Being vocal and trans
How do transgender voices contribute to diversity in society and gender presentations? I will talk about being trans and using my voice before and after transitioning. “How does my voice represent my personal identity and the changes of my voice reflect the voyage to the person I am today?” Being vocal does also imply having the opportunity to raise the voice for transgender and human rights issues. How are transgender representations met in the broader society?
Stein Wolff Frydenlund was born in Norway 1957. Non-binary, male oriented trans and LGBTI activist at FRI (1994–present), Amnesty International (2000–2018) and Transgender Europe – TGEU (2014–2018). Stein has a master’s degree in political science, and works as a lecturer at a high school, teaching Norwegian language. Stein is a parent with two grandchildren and is a singer in a mixed choir.
Computation and gender
A series of examples and reflections on how gender enters into the domain of computation, focusing on a trans and nonbinary perspective: how gender is encoded in software, how it is sometimes ‘computed’, the perils and discrimination associated with that, and how to try to do things right.
Charlie Negri is a physicist by education, researcher and data care-taker. Interested in the ethics & politics of algorithms deployed in socio-technical systems.
Searching for freedom: Kaeto Sweeney in conversation with Maria Rusinovskaya on reclaimed spaces, projected fantasies and wet looks.
Screening of the film Martine (Kaeto Sweeney, 2017, 16 min) and a talk.
Kaeto Sweeney is an artist and producer of queer club night ASTERISK, living in Bergen. When he is not dancing or partying, He is telling stories with words or films about dancing or partying. His work shapes itself around the different ways we tell stories and the way we receive them, of those that belong simultaneously from a personal and societal perspective. He uses these forms of expression to explore our collective understanding of ourselves, and to create a moment for empathy between artist, art, and public.
His most recent exhibition is part of the Master graduation year of KMD, MA2020 at KODE 2, Bergen and ALLEGORIA was shown at Hordaland KunstSenter, Bergen.

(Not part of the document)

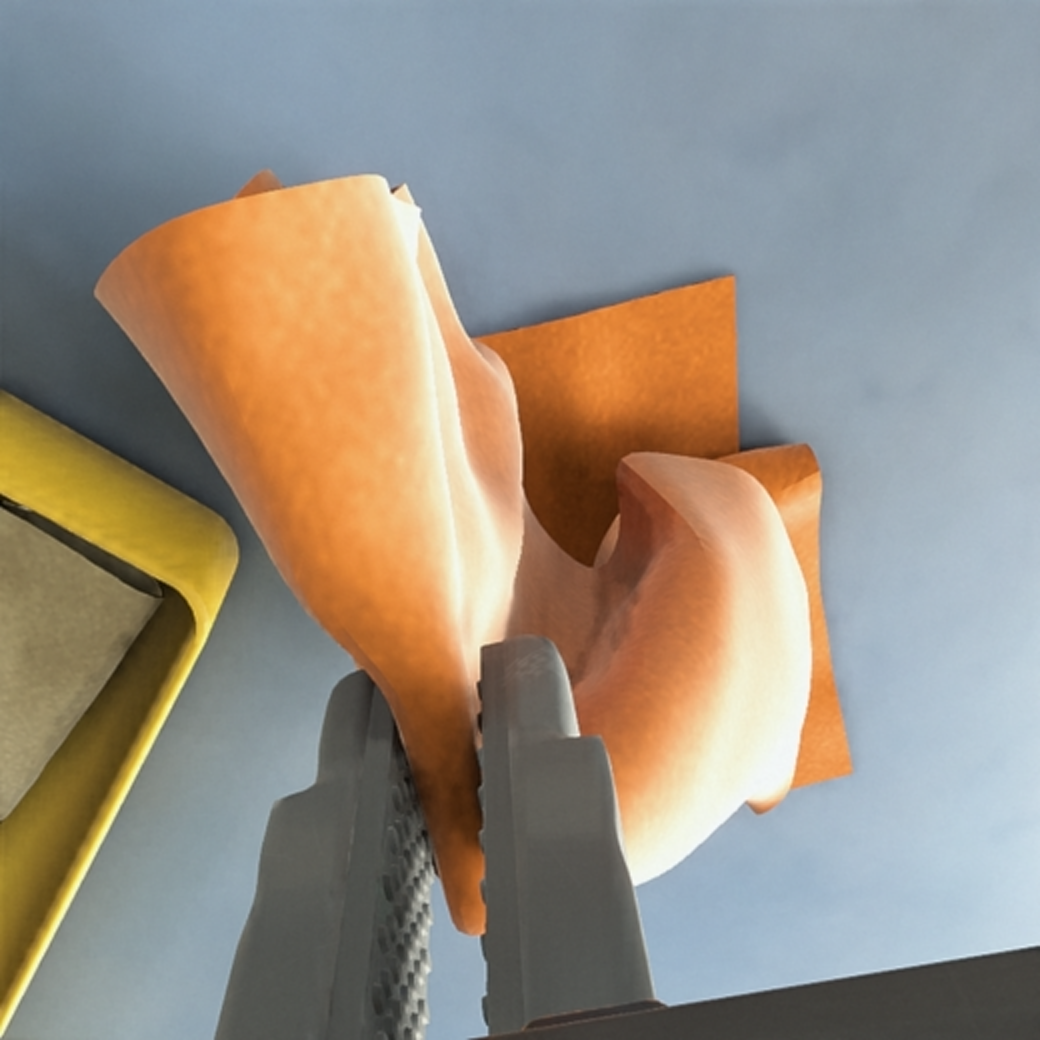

Maria Rusinovskaya is currently live programme curator at Bergen Kunsthall, where she has since 2014 been developing and presenting a comprehensive programme with discursive series, music programmes, performance and moving image. Maria uses collaboration and network thinking as a strategy to present new works and experiences whilst ensuring representation of diverse voices. Maria studied art history in Murmansk (RU) and Oslo, and previously worked as curator and producer at Pikene på Broen and at the Murmansk Museum of Arts. In December 2020 she will take over as the new director of Bergen Centre for Electronic Arts.
Isak Bradley and Joakim Eide will join in on a panel discussion during In First Person : The Festival to reflect on their experiences and growth while working on In First Person : The House [digital] and the upcoming theatre performance, In First Person: The Dance in October 2020.